The bikes are different in this part of
the world than they are anywhere else I've been. They're heavy. They
have kickstands that go down with a loud clang. They don't have
springy cable locks; just the ones that loop around the rear wheel
that keep people from hopping on the bike and taking off (an innovation I wish I had last summer). Only once did I see a bike that
was chained to something, and since there wasn't anyone around, I
took a few moments to take a closer look.
One thing that is particularly
noteworthy about the Avon Classic (which is the brand of this bike)
as well as most other bikes I saw is there are no shift or brake
cables. There are brakes and you do activate them via hand levers,
but all along the frames are a series of metal rods. It's part of
what makes the bike heavy but...wait for it...there's never a problem
with cable stretch and I imagine they're quite reliable.
Only a few paces later I saw another
unattended bike, this one from Hero Cycles Ltd. and it too
resembled most of two-wheeled bikes in Delhi: battered, black,
brilliantly made, a rear rack that could hold just about anything and a
seat that has got to be introduced into the U.S. market soon.
The people of Delhi also appear to
think differently about riding bikes than we do. They don't ride
because it is environmentally friendly or to stay in shape. They ride
because it is necessary to move from one place to another in order to
make life work, and in some cases, to make a living.
What you see in the photo above are two
popular ways to move around Delhi: you can pay an auto rickshaw
driver (the yellow three-wheeled motorized things that look like the
offspring of a VW Microbus and a Vespa scooter) or a cycle rickshaw.
My wife and I used both, depending on the circumstances. Often, we
could get somewhere in fine, unseatbelted comfort for less than a
couple of U.S. dollars. When approached by multiple drivers or
pedalers, we'd often name a figure and either negotiate or hop in the
back. Often I was tempted to offer the pedaler more if he'd let me
pedal the rickshaw myself, but my wife talked me out of it every
time. However, I did unlock a great secret of India while I was
there: an auto rickshaw's top speed is in excess of 37.4 miles per
hour (the things we learn when palming a Garmin bike GPS).
Eagle-eyed observers of the photo above
will notice a man hammering the pedals of a trike to deliver a large
black tank of some kind. Aside from heavy tourists, it wasn't the
heaviest or the strangest thing I saw on a trike in India.

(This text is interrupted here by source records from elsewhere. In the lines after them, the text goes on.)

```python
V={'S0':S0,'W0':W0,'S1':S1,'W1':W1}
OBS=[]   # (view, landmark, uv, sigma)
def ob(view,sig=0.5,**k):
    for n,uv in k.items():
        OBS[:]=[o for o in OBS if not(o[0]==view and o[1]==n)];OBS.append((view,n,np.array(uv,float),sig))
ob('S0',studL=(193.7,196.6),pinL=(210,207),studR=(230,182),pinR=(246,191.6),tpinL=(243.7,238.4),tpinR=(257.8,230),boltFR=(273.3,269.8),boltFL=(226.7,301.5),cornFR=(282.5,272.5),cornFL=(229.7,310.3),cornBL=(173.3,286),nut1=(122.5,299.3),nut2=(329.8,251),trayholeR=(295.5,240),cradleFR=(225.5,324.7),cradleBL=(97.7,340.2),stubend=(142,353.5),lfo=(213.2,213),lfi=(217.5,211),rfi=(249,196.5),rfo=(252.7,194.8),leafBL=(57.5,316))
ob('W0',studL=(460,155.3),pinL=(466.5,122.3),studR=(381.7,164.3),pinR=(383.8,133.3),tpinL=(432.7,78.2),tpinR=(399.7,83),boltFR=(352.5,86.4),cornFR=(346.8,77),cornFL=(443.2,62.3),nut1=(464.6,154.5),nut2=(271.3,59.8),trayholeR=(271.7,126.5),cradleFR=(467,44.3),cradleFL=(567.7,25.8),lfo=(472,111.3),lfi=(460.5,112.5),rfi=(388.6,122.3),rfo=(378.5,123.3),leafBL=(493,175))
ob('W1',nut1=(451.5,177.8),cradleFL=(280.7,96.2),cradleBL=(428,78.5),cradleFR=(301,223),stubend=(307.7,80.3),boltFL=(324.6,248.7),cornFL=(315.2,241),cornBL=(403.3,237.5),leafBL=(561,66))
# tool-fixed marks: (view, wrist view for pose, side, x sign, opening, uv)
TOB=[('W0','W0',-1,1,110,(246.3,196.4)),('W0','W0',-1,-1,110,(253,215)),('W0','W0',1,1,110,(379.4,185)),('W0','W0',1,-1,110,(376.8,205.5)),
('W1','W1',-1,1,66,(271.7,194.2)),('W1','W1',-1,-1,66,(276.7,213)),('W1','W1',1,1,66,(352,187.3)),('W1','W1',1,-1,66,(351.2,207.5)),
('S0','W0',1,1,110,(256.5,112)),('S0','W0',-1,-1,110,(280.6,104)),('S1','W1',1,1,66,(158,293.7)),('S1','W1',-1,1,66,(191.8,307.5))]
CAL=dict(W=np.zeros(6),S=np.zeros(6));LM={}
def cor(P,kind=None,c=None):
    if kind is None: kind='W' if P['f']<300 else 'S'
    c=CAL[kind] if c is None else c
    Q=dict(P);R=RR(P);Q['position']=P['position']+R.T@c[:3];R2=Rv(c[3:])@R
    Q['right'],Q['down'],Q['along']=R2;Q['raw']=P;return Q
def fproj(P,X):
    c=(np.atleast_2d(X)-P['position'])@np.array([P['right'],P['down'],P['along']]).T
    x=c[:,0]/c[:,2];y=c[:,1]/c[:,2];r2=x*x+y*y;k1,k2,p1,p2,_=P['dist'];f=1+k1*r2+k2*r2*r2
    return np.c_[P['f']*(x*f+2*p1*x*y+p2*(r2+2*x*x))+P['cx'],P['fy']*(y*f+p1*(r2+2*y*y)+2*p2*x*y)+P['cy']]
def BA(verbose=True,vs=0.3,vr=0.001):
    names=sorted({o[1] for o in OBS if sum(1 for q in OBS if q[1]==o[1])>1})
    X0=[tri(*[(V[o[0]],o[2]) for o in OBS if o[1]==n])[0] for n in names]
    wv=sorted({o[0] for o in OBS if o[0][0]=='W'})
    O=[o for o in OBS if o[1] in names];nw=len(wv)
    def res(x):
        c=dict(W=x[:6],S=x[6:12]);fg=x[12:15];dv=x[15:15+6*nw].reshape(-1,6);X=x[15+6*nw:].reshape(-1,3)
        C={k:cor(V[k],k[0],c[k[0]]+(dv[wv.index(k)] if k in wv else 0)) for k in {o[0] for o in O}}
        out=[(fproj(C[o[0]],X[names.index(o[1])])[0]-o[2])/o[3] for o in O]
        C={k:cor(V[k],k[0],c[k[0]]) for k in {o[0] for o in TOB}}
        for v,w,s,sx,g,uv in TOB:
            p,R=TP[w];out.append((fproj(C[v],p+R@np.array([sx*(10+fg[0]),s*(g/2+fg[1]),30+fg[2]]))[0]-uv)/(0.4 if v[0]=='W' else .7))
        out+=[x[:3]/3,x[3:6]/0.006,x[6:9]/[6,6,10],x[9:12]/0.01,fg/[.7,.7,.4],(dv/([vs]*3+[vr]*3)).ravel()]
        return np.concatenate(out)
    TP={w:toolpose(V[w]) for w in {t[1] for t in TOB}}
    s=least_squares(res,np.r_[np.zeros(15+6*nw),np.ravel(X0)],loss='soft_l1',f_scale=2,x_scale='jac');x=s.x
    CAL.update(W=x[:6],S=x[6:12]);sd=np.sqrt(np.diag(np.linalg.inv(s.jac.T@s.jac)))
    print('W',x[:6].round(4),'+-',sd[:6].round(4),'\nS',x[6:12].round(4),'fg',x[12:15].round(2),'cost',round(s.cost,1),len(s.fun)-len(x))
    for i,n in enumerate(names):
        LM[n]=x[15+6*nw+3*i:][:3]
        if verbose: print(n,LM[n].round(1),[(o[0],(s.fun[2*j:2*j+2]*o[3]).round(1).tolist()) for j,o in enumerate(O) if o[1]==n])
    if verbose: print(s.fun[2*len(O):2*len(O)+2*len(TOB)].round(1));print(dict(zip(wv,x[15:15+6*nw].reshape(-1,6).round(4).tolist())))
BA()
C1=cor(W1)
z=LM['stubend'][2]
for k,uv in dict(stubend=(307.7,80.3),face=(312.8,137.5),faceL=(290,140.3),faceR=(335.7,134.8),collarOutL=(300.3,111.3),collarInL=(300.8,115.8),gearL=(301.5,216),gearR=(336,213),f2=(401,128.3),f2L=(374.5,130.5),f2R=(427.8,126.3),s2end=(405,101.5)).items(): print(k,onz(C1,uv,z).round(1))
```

He was barely moving, but I could tell
by the look on his face that the amount of money he wanted to have in
his pocket by the end of the day depended on his chain holding
together. As far as I know, it did as it wound its way through the
crank, which, like the Atlas and other bikes I saw, has
the brand name actually cut into the crank. It's great marketing. I
don't know why Specialized doesn't do it. Maybe they have too many
letters.
People haul baskets, children, and all
kinds of things that, when they are delivered in this country,
require a truck half a block long. When you wonder why it isn't done
in India, you have to remember that pedal-powered vehicles are the
most a lot of its citizens can afford...and the roads of Delhi just
can't handle too many more large vehicles.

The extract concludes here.